In 2013 he became a fellow of the American Mathematical Society, for "contributions to group theory, number theory, topology, and algebraic geometry".[12] He received the E. H. Moore Research Article Prize of the AMS in 2013 (jointly with Richard Pink).

Selected publications

  • Elkies, Noam; Kuperberg, Greg; Larsen, Michael; Propp, James (1992), "Alternating-sign matrices and domino tilings.

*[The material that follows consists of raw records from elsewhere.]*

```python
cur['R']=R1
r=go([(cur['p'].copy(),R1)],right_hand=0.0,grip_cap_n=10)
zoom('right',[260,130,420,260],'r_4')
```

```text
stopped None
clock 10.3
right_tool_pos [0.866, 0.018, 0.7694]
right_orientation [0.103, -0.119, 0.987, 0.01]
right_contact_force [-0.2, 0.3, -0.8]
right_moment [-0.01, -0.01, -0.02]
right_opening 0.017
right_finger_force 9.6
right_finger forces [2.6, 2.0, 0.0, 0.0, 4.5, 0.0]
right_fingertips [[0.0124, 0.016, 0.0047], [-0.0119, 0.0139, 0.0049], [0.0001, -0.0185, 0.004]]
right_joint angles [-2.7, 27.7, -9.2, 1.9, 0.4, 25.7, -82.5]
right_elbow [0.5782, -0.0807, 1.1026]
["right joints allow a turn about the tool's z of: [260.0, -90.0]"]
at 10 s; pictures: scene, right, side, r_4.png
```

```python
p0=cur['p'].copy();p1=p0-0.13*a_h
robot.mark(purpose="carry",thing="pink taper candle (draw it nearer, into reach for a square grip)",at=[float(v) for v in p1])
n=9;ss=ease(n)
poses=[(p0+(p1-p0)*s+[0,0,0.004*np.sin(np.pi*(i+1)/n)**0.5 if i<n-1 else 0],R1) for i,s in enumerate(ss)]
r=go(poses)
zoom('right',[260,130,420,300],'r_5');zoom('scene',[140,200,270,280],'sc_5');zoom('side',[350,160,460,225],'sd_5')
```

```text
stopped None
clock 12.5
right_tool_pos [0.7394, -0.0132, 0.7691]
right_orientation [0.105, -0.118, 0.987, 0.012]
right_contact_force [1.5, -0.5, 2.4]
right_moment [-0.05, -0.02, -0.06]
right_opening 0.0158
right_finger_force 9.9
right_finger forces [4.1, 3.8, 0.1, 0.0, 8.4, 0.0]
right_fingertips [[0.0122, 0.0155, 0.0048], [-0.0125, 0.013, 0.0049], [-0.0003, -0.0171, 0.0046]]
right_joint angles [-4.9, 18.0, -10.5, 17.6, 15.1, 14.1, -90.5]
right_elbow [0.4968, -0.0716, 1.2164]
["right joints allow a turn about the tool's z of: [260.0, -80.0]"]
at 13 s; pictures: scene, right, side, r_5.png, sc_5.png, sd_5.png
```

I", Journal of Algebraic Combinatorics, 1 (2): 111–132, arXiv:math.CO/9201305, doi:10.1023/A:1022420103267, MR 1226347.
  • Freedman, Michael H.; Larsen, Michael; Wang, Zhenghan (2002a), "A modular functor which is universal for quantum computation", Communications in Mathematical Physics, 227 (3): 605–622, Bibcode:2002CMaPh.227..605F, doi:10.1007/s002200200645, MR 1910833.
  • Freedman, Michael H.; Larsen, Michael J.; Wang, Zhenghan (2002b), "The two-eigenvalue problem and density of Jones representation of braid groups", Communications in Mathematical Physics, 228 (1): 177–199, arXiv:math/0103200, Bibcode:2002CMaPh.228..177F, doi:10.1007/s002200200636, MR 1911253.
  • Freedman, Michael H.; Kitaev, Alexei; Larsen, Michael J.; Wang, Zhenghan (2003), "Topological quantum computation", Bulletin of the American Mathematical Society, 40 (1): 31–38, arXiv:quant-ph/0101025, doi:10.1090/S0273-0979-02-00964-3, MR 1943131.

References

  1. ^ a b c Dawson, Kate (March 6, 2011), "IU gives 5 faculty rank of distinguished professor", Indiana Daily Student.
  2. ^ a b Michael J. Larsen, IU News Room, March 30, 2011.
  3. ^ Shenker, Israel (July 14, 1977), "High School Math Wizards Do It by Numbers and U.S. Is No.1", New York Times.
  4. ^ International Mathematical Olympiad 1977 (Belgrade, Yugoslavia) Individual Scores, Joseph Myers, polyomino.org.uk, retrieved 2012-08-16.
  5. ^ The Mathematical Association of America's William Lowell Putnam Competition, Mathematical Association of America, retrieved 2012-08-16.
  6. ^ a b Member biography, Indiana U. Alliance of Distinguished and Titled Professors, retrieved 2012-08-16.
  7. ^ Michael Jeffrey Larsen at the Mathematics Genealogy Project
  8. ^ Elkies et al. (1992).
  9. ^ Freedman, Larsen & Wang (2002a); Freedman et al. (2003).
  10. ^ Klarreich, Erica (February 22, 2003), "Knotty calculations: a quantum version of braids could lay the groundwork for tomorrow's computers", Science News.
  11. ^ Freedman, Larsen & Wang (2002a).
  12. ^ 2014 Class of the Fellows of the AMS, American Mathematical Society, retrieved 2013-11-04.